Abstract
Background
Giant coronary artery aneurysms are rare conditions with potentially devastating consequences. We report a case of the largest documented giant right coronary artery (RCA) aneurysm to date.
Case presentation
A 57-year-old male patient visited our outpatient clinic for abdominal pain and exertional dyspnea. Computed tomography identified a 10.2 × 9.8 cm RCA aneurysm with RCA pressure waves were similar to aortic pressures. After discussion by the cardiac team, elective resection with ligation of the proximal and distal ends of the RCA was performed due to the presence of adequate collaterals.
Conclusion
We highlight the challenges related to the management of patients presenting with giant coronary artery aneurysms. Optimal management strategies and outcomes for such rare cardiovascular conditions implies the need for standardised management guidelines.
Keywords: Coronary artery aneurysm, Pericardial cyst, Dysnea, Coronary vessel anomaly, Pressure wave
Background
RCA aneurysm can lead to severe complications limiting cardiac output due to compression of the right heart, manifesting with dyspnea, abdominal pain and dyspepsia [1]. Potential complications include myocardial ischemia, thromboembolism, spontaneous rupture leading to cardiac tamponade, and sudden death. The pathophysiology of giant coronary artery aneurysm (CAA) remains to be elucidated.

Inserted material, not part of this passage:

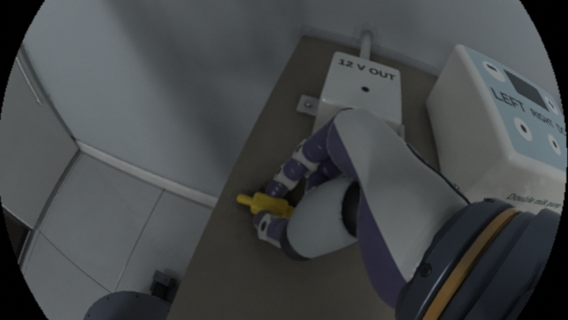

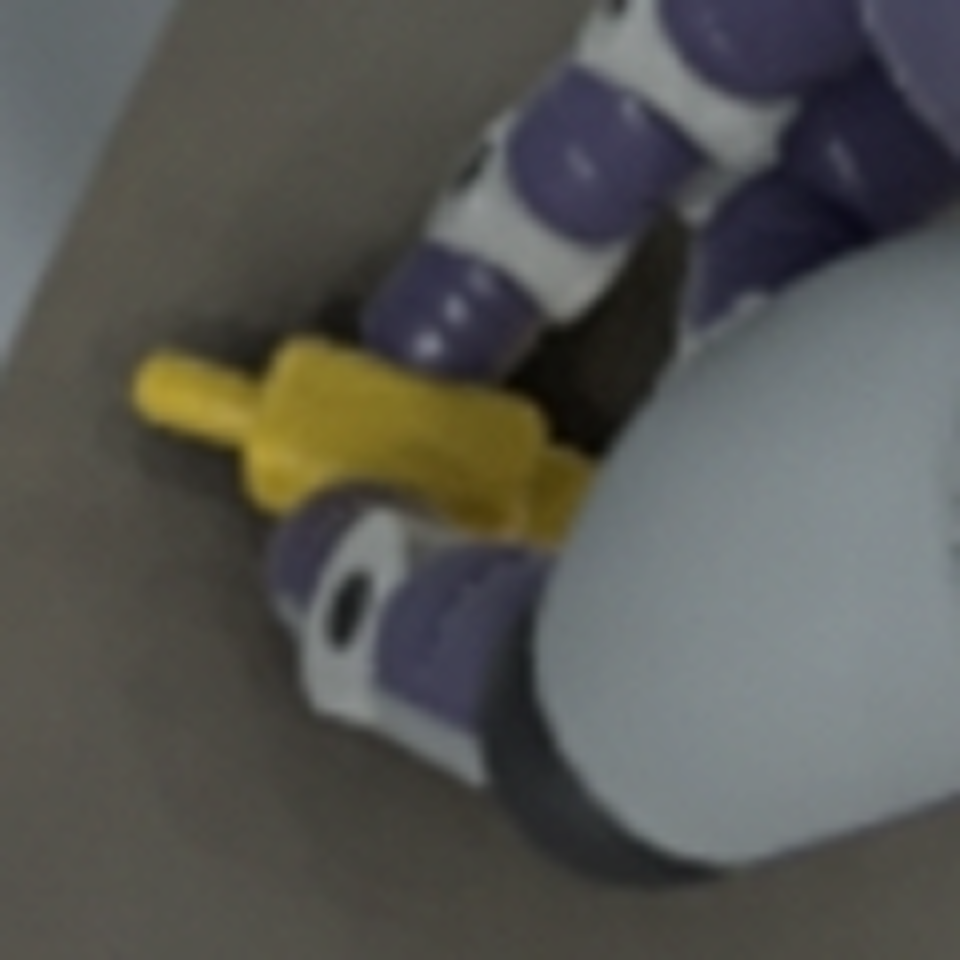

In adults, atherosclerosis accounts for approximately 50% of CAA cases, followed by Kawasaki disease, congenital heart disease, trauma, Ehlers-Danlos syndrome, Marfan syndrome, Takayasu arteritis, polyarteritis nodosa, syphilitic aortitis, scleroderma, systemic lupus erythematosus, Behçet disease, and fibromuscular dysplasia [2]. Giant CAA (> 5 cm in diameter) comprise a rare subset of CAA with an incidence 0.02% [3]. These aneurysms most commonly affects the RCA proximal part (85%). The mechanism for aneurysmal formation is proposed to the relatively low pressures around the right atrium although that might explain the larger size and not the higher prevalence [4].
Case presentation
A 57-year-old white man was evaluated at our outpatient clinic for episodes of dyspnea persisting for several months, particularly while climbing one flight of stairs and fast walking. The patient denied any history of chest pain, palpitations, dizziness. Blood pressure was 107/69 mm Hg, heart rate was 74 beats/min, respiratory rate was 12/minute, and temperature was 36.8 ºC (98.24 ºF). Initial electrocardiographic assessment showed sinus rhythm, poor R wave progression and T wave inversion at leads V1-4 (Fig. 1). Laboratory tests revealed elevated levels of γGT, alkaline phosphatase, and bilirubin, along with a mild increase in fasting glucose. The patient referred a year-long abdominal pain, nausea and dyspepsia treated with esomeprazole without symptoms relief. In addition, the patient referred a 4 kg weight loss. Mild smoking habit. The patient family history is significant for early-onset of ischemic heart disease. The patient denied history of chest trauma or Kawasaki disease.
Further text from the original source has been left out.